Abstract:
In a dual-mode filter, this invention is capable of optionally setting an attenuation pole frequency with maintaining a passbandwidth of the filter by selecting a combination of an angle between input/output ports and a size of a stub perturbation. The dual-mode filter includes a circular resonator formed on a dielectric substrate, a pair of input/output ports connected to the circular resonator through a capacitance formed on the substrate at a symmetrical position with respect to a symmetry plane passing through a center of the circular shape of the circular resonator, and stub poles are formed on the substrate radially extending along the symmetry plane from opposite positions of the circular resonator in the diametrical direction with each other. The pair of input/output ports are formed with defining an angle different from a right angle therebetween. When the angle between the pair of input/output ports is smaller or greater than 90°, an attenuation pole frequency can optionally be set by this angle and the size of the stub perturbation.

Description:
TECHNICAL FIELD 
     This invention generally relates to a dual-mode band-pass filter comprising a circular resonator having a circular periphery and a pair of input/output ports. 

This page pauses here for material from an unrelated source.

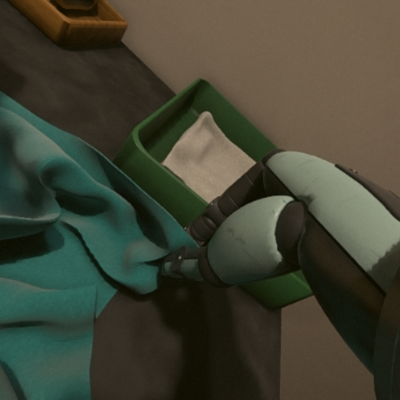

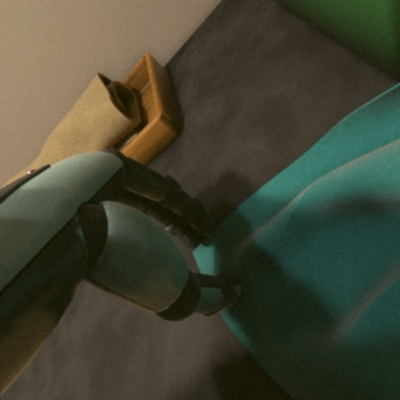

     BACKGROUND OF THE INVENTION 
     Such a dual-mode filter typically includes a circular resonator, such as a ring resonator, having a circular periphery, which is formed on a substrate made of a dielectric material, and a pair of input/output ports connected to the circular resonator through a capacitance for external circuit coupling, which is formed on the substrate at a symmetrical position with respect to a symmetry plane passing through the center of the circular shape of the circular resonator. Perturbation stubs are formed on the substrate to extend radially along the symmetry plane of the circular resonator at the diametrically opposite sides of the circular resonator. The pair of input/output ports is disposed outwardly in diametral direction with respect to the circular resonator in a manner to define a right angle therebetween. 

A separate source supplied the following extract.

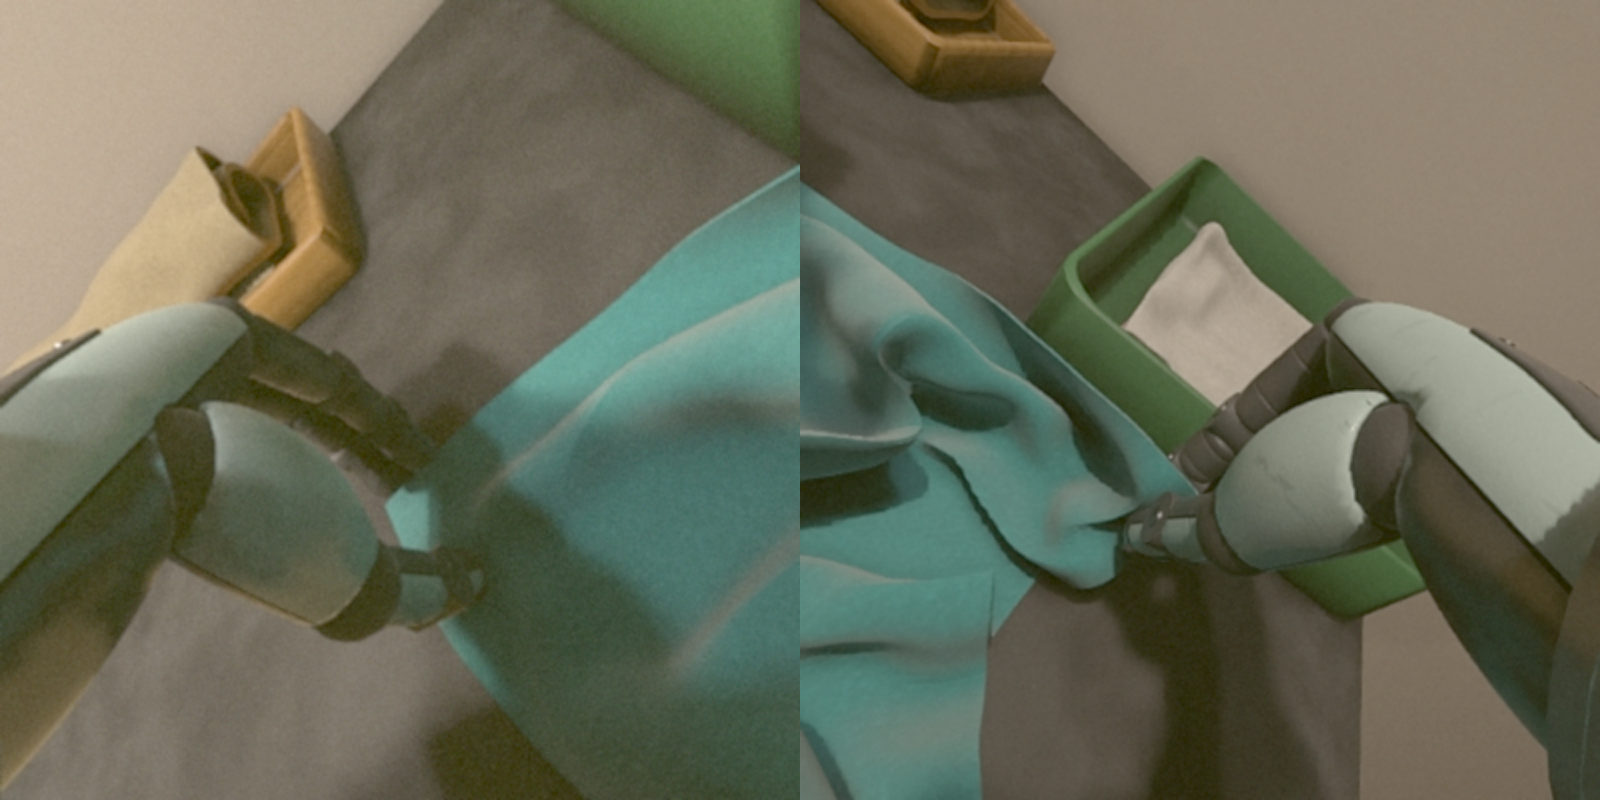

     In the paper of Lei Zhu, et al, “A Joint Field/Circuit Design Model of Microstrip Ring Dual-Mode Filter: Theory and Experiments”, 1997 Asia Pacific Microwave Conference, pp. 865-868, several forms of such type of dual-mode filters are described. 
     As typically shown in FIG. 2 of the aforementioned paper, in the conventionally proposed dual-mode filters, the length of the stub pole should be changed in order to optionally determine an attenuation pole frequency of the filter. However, when the length of the perturbation stub was changed, there causes a problem that a coupling condition of the filter would be swerved from a critical coupling condition so that a passbandwidth of the filter would be simultaneously changed. Thus, in such conventional dual-mode filters, it has been highly difficult to optionally set an attenuation pole frequency with maintaining a constant passbandwidth of the filter. 
     SUMMARY OF THE INVENTION 
     It is an object of the present invention to provide a structure of a dual-mode filter and a design method therefor, which is capable of optionally setting an attenuation pole frequency with maintaining a constant passbandwidth of the filter. 
     Another object of the present invention is to provide a duplexer which has a new configuration comprising two dual-mode filters formed on a single dielectric substrate and a design method therefor. 
     A dual-mode filter of the present invention includes a circular resonator, such as a ring resonator, a circular disc resonator and the like, having a circular periphery, which is formed on a dielectric substrate, and a pair of input/output ports connected with the circular resonator through a capacitance for external circuit coupling, which is formed on the substrate at a symmetrical position with respect to a symmetry plane passing through a center of the circular shape of the circular resonator, stub perturbations are being formed on the substrate radially extending along the symmetry plane of the circular resonator from opposite positions of the circular pole in the diametrical direction with each other, wherein the pair of input/output ports are formed with defining an angle different from a right angle therebetween. 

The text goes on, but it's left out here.